[Advaita-l] Question about vegetarianism
svidyasankar at hotmail.com
Tue May 5 16:48:12 CDT 2015
> Date: Tue, 5 May 2015 03:36:38 +0000
> To: srirudra at gmail.com; itswhateva at gmail.com; advaita-l at lists.advaita-vedanta.org; advaita-l at lists.advaita-vedanta.org; jaldhar at braincells.com; vadhula at yahoo.com
> Subject: Re: [Advaita-l] Question about vegetarianism
> From: advaita-l at lists.advaita-vedanta.org
> Dear Jaldhar and all,
> Do shastras differentiate meat eating (for food) versus that obtained from yagna ? If so, then does meat eating contradict Manu Smriti statements condemning meat eating ?Does meat for food need to be obtained only via yagna ?

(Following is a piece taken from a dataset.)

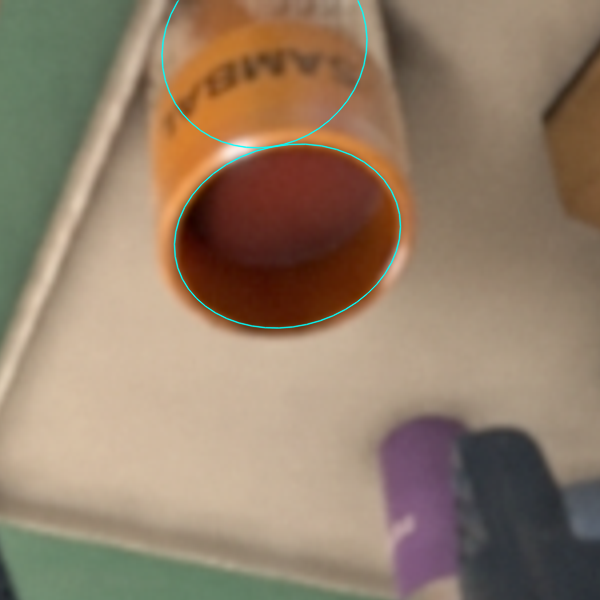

> Also in prior posts over the years, on this list, meat eating is based on jaathi/varna shistachaara and not necessarily based on region of residence or one's occupation.
> Ravi Chandrasekhara
Dear Sri Ravi Chandrasekhara,
While pursuing this line of questioning, one must apply some common sense about societal structures and practices,
as well as a certain specific kind of sense to the SAstra-s.
Firstly, when we read descriptions of kshatriyas (like Dushyanta and Rama) hunting, the obvious conclusion has to be
that the game was eaten. No specific yajna is prescribed for such activities. Contrast that with the specific instructions
pertaining to parts of an animal sacrificed during a yajna. This is the common sense approach.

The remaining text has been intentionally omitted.